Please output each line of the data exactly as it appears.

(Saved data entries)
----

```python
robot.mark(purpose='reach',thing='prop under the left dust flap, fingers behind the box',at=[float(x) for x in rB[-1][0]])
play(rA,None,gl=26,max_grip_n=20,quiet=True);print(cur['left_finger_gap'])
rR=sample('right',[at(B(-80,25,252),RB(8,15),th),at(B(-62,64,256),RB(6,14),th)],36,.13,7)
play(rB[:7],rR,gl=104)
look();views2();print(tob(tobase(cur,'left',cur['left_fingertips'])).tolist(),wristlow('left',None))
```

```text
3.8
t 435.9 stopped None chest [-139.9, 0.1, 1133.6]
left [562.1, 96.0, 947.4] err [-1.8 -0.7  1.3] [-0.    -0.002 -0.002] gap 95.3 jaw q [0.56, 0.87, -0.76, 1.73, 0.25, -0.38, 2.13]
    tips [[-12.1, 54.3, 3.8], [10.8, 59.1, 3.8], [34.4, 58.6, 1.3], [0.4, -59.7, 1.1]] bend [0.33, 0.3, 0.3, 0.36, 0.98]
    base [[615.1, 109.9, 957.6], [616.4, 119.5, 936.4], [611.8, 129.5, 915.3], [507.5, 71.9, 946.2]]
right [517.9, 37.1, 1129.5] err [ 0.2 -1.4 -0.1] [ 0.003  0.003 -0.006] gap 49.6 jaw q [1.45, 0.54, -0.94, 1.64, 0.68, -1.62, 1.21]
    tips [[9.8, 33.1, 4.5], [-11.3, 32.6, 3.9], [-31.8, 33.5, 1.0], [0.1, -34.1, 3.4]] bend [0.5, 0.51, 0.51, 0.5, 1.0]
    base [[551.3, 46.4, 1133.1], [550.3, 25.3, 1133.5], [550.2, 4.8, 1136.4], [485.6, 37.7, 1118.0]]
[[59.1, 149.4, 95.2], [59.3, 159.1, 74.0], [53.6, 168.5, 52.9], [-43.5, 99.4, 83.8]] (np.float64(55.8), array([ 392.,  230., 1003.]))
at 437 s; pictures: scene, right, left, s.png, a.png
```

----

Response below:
```python
robot.mark(purpose='reach',thing='prop under the left dust flap, fingers behind the box',at=[float(x) for x in rB[-1][0]])
play(rA,None,gl=26,max_grip_n=20,quiet=True);print(cur['left_finger_gap'])
rR=sample('right',[at(B(-80,25,252),RB(8,15),th),at(B(-62,64,256),RB(6,14),th)],36,.13,7)
play(rB[:7],rR,gl=104)
look();views2();print(tob(tobase(cur,'left',cur['left_fingertips'])).tolist(),wristlow('left',None))
```

```text
3.8
t 435.9 stopped None chest [-139.9, 0.1, 1133.6]
left [562.1, 96.0, 947.4] err [-1.8 -0.7  1.3] [-0.    -0.002 -0.002] gap 95.3 jaw q [0.56, 0.87, -0.76, 1.73, 0.25, -0.38, 2.13]
    tips [[-12.1, 54.3, 3.8], [10.8, 59.1, 3.8], [34.4, 58.6, 1.3], [0.4, -59.7, 1.1]] bend [0.33, 0.3, 0.3, 0.36, 0.98]
    base [[615.1, 109.9, 957.6], [616.4, 119.5, 936.4], [611.8, 129.5, 915.3], [507.5, 71.9, 946.2]]
right [517.9, 37.1, 1129.5] err [ 0.2 -1.4 -0.1] [ 0.003  0.003 -0.006] gap 49.6 jaw q [1.45, 0.54, -0.94, 1.64, 0.68, -1.62, 1.21]
    tips [[9.8, 33.1, 4.5], [-11.3, 32.6, 3.9], [-31.8, 33.5, 1.0], [0.1, -34.1, 3.4]] bend [0.5, 0.51, 0.51, 0.5, 1.0]
    base [[551.3, 46.4, 1133.1], [550.3, 25.3, 1133.5], [550.2, 4.8, 1136.4], [485.6, 37.7, 1118.0]]
[[59.1, 149.4, 95.2], [59.3, 159.1, 74.0], [53.6, 168.5, 52.9], [-43.5, 99.4, 83.8]] (np.float64(55.8), array([ 392.,  230., 1003.]))
at 437 s; pictures: scene, right, left, s.png, a.png
```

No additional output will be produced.